La alerta sanitaria por el gusano barrenador no cede en el país. Tan solo en el presente año 2025, Oaxaca se ha consolidado como el segundo estado más afectado por la miasis, registrando un preocupante acumulado de 1,662 casos. La situación se agrava con la notificación de 44 nuevos contagios que ponen de manifiesto la irrefrenable propagación de esta enfermedad parasitaria. Este panorama exige una mirada atenta y acciones contundentes para proteger la salud de nuestra comunidad y la de nuestros animales.

La miasis, causada por la larva de la mosca Cochliomyia hominivorax, conocida popularmente como el gusano barrenador, se manifiesta cuando estas larvas se desarrollan en los tejidos vivos de animales y, en casos más severos, también en humanos. El ciclo de vida de este insecto es alarmante: la mosca adulta deposita sus huevos en heridas abiertas. Las larvas eclosionan rápidamente y se alimentan del tejido vivo del huésped, causando lesiones dolorosas, infecciones secundarias y, si no se trata a tiempo, puede llevar a la muerte.
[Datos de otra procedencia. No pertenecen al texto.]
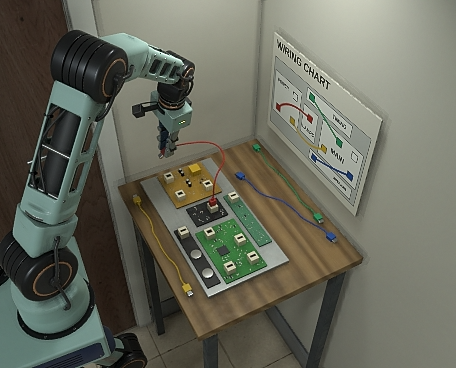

En Oaxaca, la carga de esta enfermedad es particularmente alta. Los 1,662 casos registrados hasta la fecha en 2025 pintan un escenario que requiere una comprensión profunda de sus causas y una estrategia de mitigación efectiva. Si bien el gusano barrenador ha sido históricamente un problema en regiones tropicales y subtropicales, su persistencia y la aparición de nuevos casos señalan la necesidad de mantener una vigilancia epidemiológica constante y de fortalecer las campañas de prevención.
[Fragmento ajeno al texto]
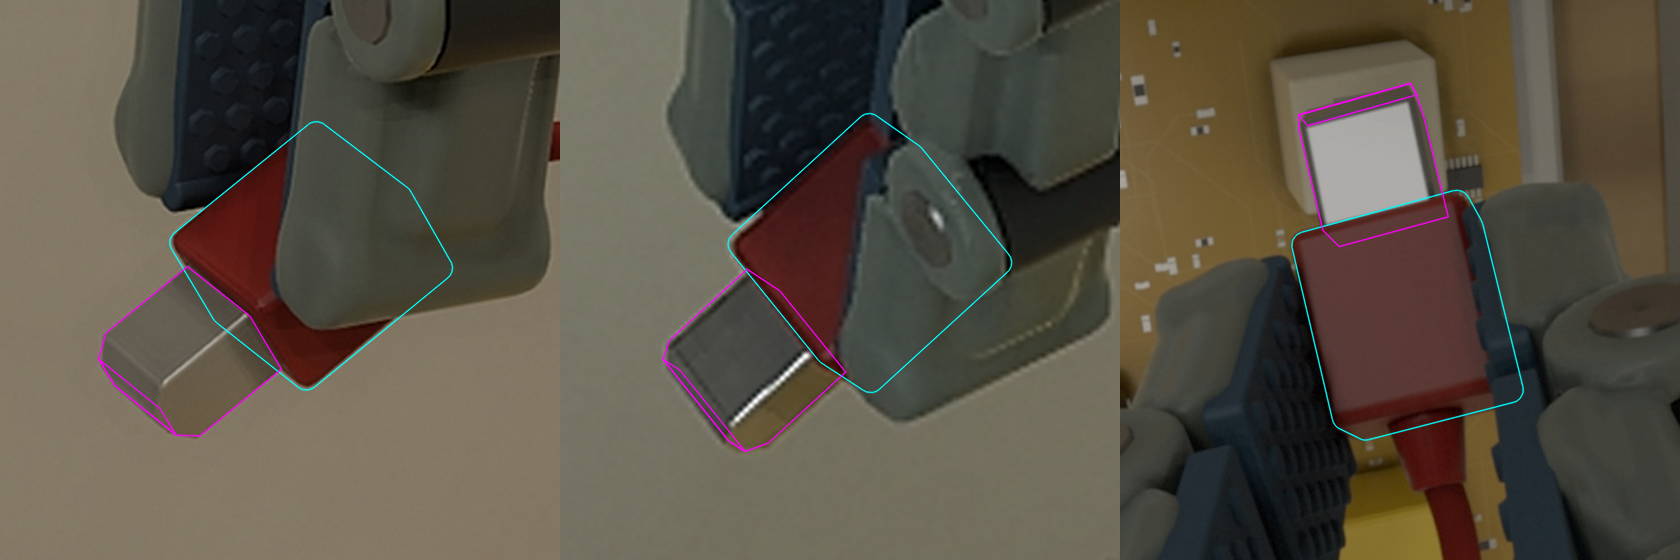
¿Qué significa esto para nuestro día a día? Para quienes se dedican a la ganadería, la ganadería extensiva, o incluso para quienes tienen animales de compañía, la presencia del gusano barrenador representa una amenaza directa. El tratamiento de los animales afectados implica cuidados intensivos, lo que se traduce en pérdidas económicas. Más allá del ámbito pecuario, el riesgo latente para la salud humana, especialmente para niños y personas con heridas expuestas, subraya la importancia de las medidas de salud pública.

Las autoridades sanitarias, como las representadas por la Secretaría de Agricultura y Desarrollo Rural (SADER) y el Servicio Nacional de Sanidad, Inocuidad y Calidad Agroalimentaria (SENASICA), trabajan en la detección temprana y el control de brotes. Sin embargo, la magnitud de los casos en Oaxaca evidencia que el desafío es grande y requiere de la colaboración ciudadana.
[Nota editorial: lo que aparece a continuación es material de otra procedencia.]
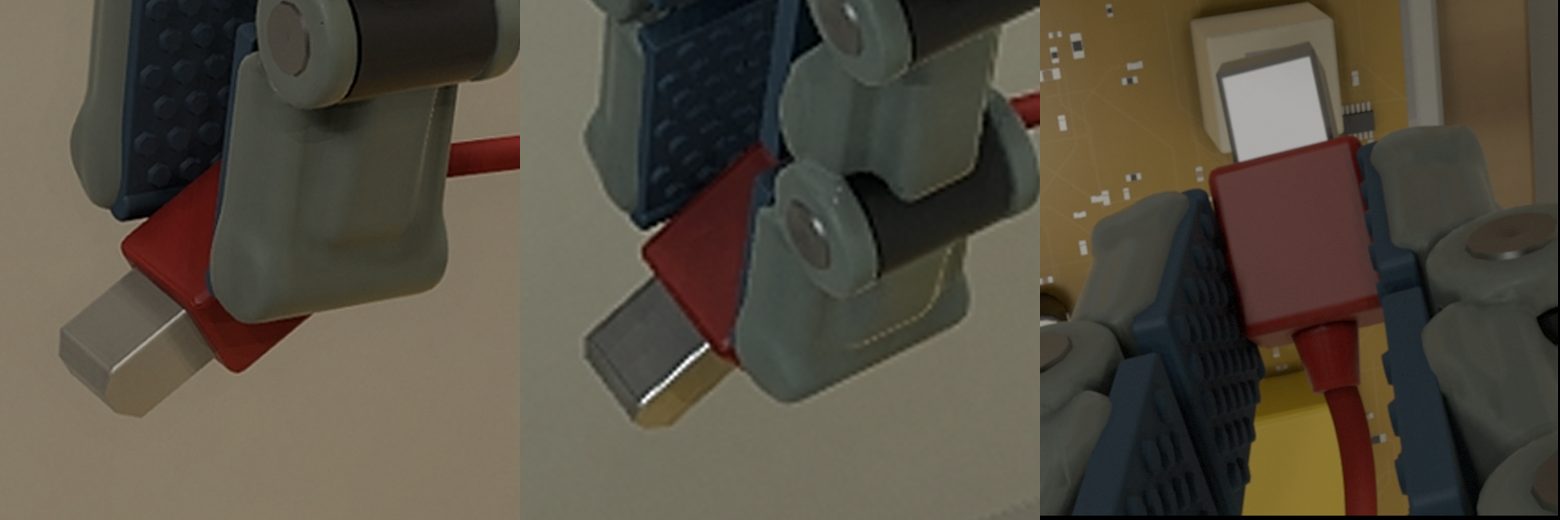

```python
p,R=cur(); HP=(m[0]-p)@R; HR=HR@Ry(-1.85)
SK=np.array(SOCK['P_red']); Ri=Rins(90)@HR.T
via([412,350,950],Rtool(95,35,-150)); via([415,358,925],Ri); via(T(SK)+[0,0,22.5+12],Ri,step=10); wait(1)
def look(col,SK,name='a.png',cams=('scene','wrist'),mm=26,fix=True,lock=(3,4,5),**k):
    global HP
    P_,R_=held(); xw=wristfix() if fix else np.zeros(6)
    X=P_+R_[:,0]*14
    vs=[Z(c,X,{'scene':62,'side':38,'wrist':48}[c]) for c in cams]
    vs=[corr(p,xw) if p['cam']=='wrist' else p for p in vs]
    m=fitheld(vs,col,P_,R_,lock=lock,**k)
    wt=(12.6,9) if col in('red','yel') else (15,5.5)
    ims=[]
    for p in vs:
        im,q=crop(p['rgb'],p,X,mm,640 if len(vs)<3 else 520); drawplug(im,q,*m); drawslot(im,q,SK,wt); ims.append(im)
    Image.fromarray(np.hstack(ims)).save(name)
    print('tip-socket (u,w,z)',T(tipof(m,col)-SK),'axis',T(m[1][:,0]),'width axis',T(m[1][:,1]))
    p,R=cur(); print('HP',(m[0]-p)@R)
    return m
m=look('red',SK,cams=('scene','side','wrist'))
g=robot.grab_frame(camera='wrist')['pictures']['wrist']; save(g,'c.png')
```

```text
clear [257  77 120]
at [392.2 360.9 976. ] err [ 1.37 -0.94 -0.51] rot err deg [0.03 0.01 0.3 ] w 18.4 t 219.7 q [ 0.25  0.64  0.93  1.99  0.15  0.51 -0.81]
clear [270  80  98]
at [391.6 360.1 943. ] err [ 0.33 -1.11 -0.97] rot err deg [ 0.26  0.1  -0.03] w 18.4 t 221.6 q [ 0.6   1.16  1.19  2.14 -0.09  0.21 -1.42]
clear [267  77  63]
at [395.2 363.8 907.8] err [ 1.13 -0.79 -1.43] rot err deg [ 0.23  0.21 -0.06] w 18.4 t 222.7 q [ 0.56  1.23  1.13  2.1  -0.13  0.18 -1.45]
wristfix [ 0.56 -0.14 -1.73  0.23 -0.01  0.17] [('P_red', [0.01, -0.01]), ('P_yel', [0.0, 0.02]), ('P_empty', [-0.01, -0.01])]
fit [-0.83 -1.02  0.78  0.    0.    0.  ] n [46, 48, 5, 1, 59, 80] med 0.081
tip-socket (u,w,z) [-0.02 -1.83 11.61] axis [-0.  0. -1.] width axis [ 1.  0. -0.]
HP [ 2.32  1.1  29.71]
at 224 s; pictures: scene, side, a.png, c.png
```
La prevención es nuestra mejor aliada. Esto implica:

  • Vigilar la salud de nuestros animales: Estar atentos a cualquier herida o lesión, por pequeña que sea, y procurar su curación y desinfección inmediata.
  • Mantener la higiene del entorno: Controlar la presencia de moscas en zonas de crianza de animales o en hogares puede ser crucial.
  • Informarse y difundir conocimiento: Entender el ciclo de vida del gusano barrenador y las formas de transmisión ayuda a evitar la propagación.
  • Acudir a las autoridades sanitarias: Ante la sospecha de un caso, es fundamental notificarlo a los servicios veterinarios o de salud correspondientes para recibir la atención adecuada y evitar que la enfermedad se extienda.

La situación en Oaxaca, con su elevado número de casos, sirve como un llamado de atención. Abordar esta problemática de manera conjunta, combinando el esfuerzo institucional con la participación activa de la ciudadanía, es esencial para frenar esta irrefrenable miasis y salvaguardar el bienestar de todos.